Puede creerse, sin embargo, que esto no ocurre con los artistas que todavía sienten la quemazón de la llama vocacional y la obedecen con entusiasmo. Pero incluso en ellos, aunque la lumbre persista, se han multiplicado la heterogeneidad y la densidad de las respuestas. Artistas se ven ahora por todas partes y efectuando labores que sólo por la estetización general de la sociedad recuerdan el estilo de los creadores. O, al revés: el artista es, sin duda, uno de los profesionales que más ha perdido su inocencia en los mercado-basura, estéticamente desvirtuados.
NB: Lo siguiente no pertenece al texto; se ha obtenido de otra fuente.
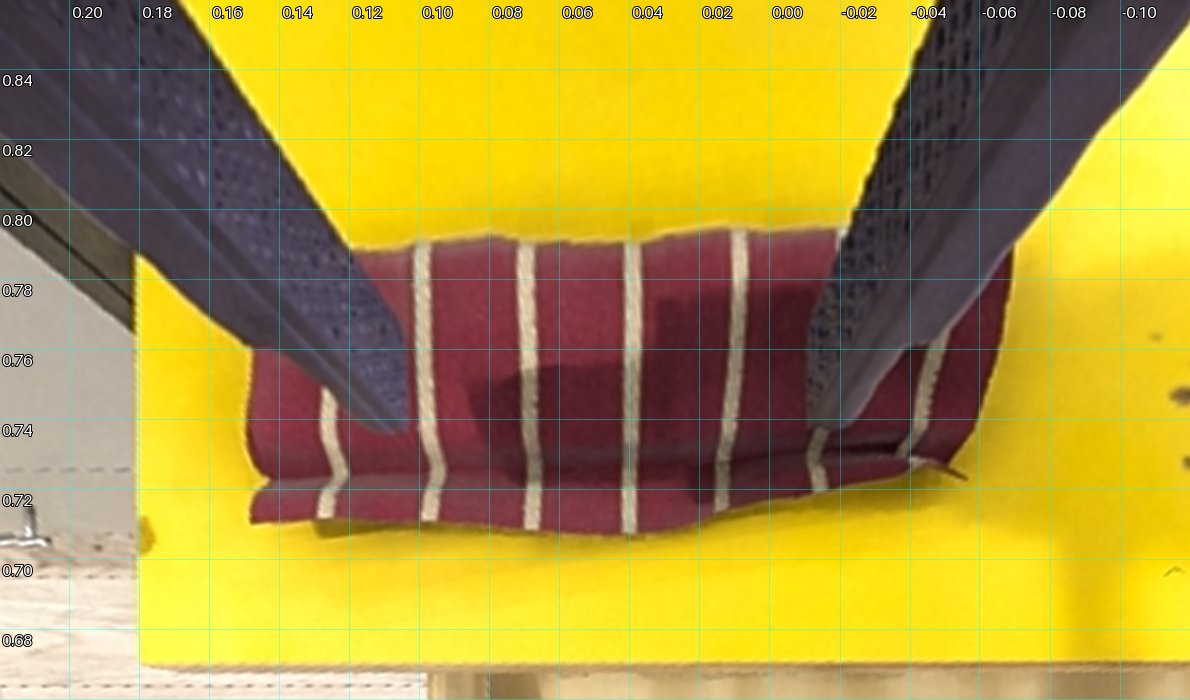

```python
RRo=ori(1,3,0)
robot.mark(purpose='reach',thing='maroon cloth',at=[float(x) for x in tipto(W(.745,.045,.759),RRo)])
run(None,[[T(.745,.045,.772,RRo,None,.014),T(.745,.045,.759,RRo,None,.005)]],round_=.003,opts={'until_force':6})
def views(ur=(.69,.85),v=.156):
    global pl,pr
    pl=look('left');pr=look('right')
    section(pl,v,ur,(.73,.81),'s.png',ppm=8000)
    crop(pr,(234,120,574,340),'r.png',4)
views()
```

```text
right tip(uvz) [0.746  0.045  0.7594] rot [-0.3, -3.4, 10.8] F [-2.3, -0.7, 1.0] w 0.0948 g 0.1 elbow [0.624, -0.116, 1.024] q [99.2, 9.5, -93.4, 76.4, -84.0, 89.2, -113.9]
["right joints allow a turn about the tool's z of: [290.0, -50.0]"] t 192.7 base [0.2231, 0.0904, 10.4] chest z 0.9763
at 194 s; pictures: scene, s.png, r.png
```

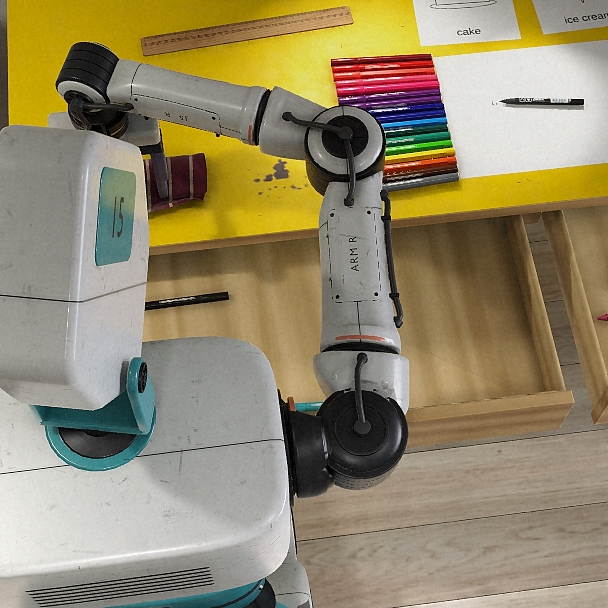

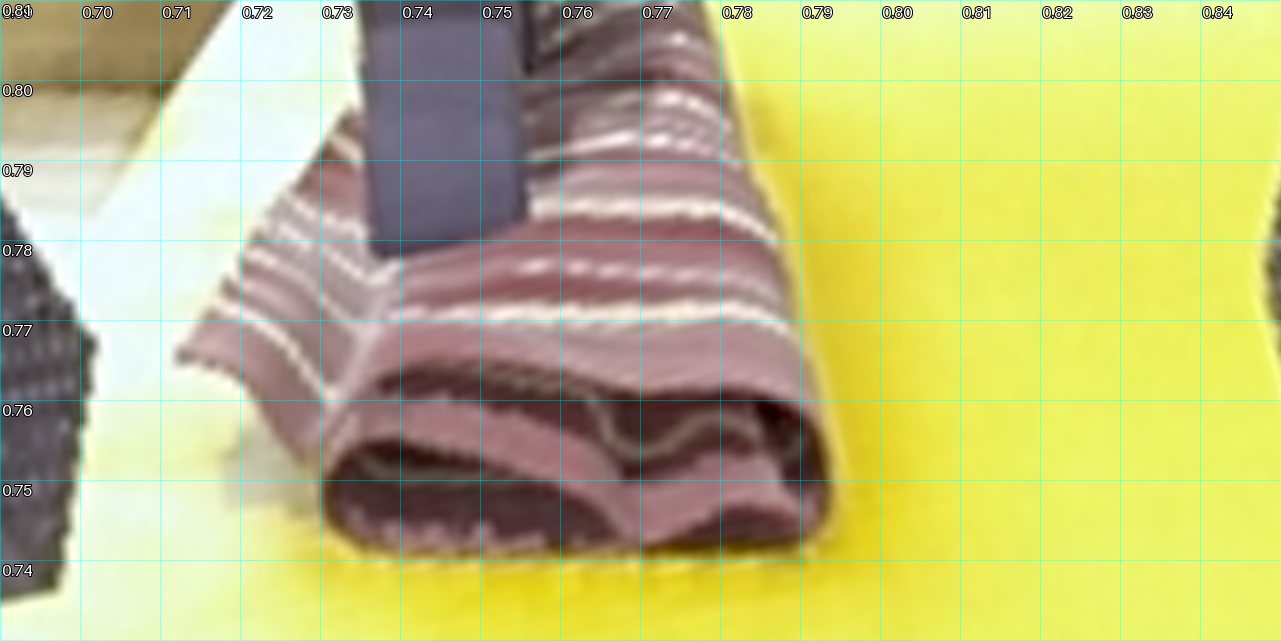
En suma, la concepción de la vida al modo de un caudal primordial y potenciador de sentido apenas se sostiene hoy. La vida es ahora un patrimonio que se parece menos a un tesoro para invertir que a un verdadero artefacto de consumo. Dadas las circunstancias, con la vida no logramos cumplimentar un plan de realización fuerte y concreto. No podemos pretender llegar siquiera a ser lo que somos porque, para empezar, es mucho más incierta nuestra identidad y, para terminar, es altamente dudoso que deseemos ajustarnos al autodiseño que trazamos. Dentro del sistema general de la moda que reina sobre todas las cosas, cambian también los gustos respecto al boceto del yo y, en suma, se vive más de acuerdo a la época siendo una entidad flexible.

Hace años acaso habría repugnado enunciarlo así, pero hoy la vida se revela como el máximo objeto de consumo. Gracias a este superartículo es posible obtener incontables experiencias, gracias a esta megamercancía se accede a un impensable surtido de aventuras intelectuales y sensoriales para la continua degustación del placer, del tedio o del dolor. De ser pues la vida, hace apenas medio siglo, un legado al que era preciso procurar valor objetivo, ha pasado a ser un bien de absoluta propiedad particular, enteramente subjetivo. Ahora carece de pertinencia preguntarse qué ha hecho éste o aquél con su vida a la manera de una reconvención que pide responsabilidades sobre el empleo de un don recibido para la producción. Ahora la vida es un bien de consumo personal que se disfruta mejor o peor, que puede tirarse o usarse más o menos según las preferencias de cada cual. Es, de hecho, tan intrascendente que se encuentra por completo en nuestras manos, y tan cara que ahora sí que no existe nada igual.